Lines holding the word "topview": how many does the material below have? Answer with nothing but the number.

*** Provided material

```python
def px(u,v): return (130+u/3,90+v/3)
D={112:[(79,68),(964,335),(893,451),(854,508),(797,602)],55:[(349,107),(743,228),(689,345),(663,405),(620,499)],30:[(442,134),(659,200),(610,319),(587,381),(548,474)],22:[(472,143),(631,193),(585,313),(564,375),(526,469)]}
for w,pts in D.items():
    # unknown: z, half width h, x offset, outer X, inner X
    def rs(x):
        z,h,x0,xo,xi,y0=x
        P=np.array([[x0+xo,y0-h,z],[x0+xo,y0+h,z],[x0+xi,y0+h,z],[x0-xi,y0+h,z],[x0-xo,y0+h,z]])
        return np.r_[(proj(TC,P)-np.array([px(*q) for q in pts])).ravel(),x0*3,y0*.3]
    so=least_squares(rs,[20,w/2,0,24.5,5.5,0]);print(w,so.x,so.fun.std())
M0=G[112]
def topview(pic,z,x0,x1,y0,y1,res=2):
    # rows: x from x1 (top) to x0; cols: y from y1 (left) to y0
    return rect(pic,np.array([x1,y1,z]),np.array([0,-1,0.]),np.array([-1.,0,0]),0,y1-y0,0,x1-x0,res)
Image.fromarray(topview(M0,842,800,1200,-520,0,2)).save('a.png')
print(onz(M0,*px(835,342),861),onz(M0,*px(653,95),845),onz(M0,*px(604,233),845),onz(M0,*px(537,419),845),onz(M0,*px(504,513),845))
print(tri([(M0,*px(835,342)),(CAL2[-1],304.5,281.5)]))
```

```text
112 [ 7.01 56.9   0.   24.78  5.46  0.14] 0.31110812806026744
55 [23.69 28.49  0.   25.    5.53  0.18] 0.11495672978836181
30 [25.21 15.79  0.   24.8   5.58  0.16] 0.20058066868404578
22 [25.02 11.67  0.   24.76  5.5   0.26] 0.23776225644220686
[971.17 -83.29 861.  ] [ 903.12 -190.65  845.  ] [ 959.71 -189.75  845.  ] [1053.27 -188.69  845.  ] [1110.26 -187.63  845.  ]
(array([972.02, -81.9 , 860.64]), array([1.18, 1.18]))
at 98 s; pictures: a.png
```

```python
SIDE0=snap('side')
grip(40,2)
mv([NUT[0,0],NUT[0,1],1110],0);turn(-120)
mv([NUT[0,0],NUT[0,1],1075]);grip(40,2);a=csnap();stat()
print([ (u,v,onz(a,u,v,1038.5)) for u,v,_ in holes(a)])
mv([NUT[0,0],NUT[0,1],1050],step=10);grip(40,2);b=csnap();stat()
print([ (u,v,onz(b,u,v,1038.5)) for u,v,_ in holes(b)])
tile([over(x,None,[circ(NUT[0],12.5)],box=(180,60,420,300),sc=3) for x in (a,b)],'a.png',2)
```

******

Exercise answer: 2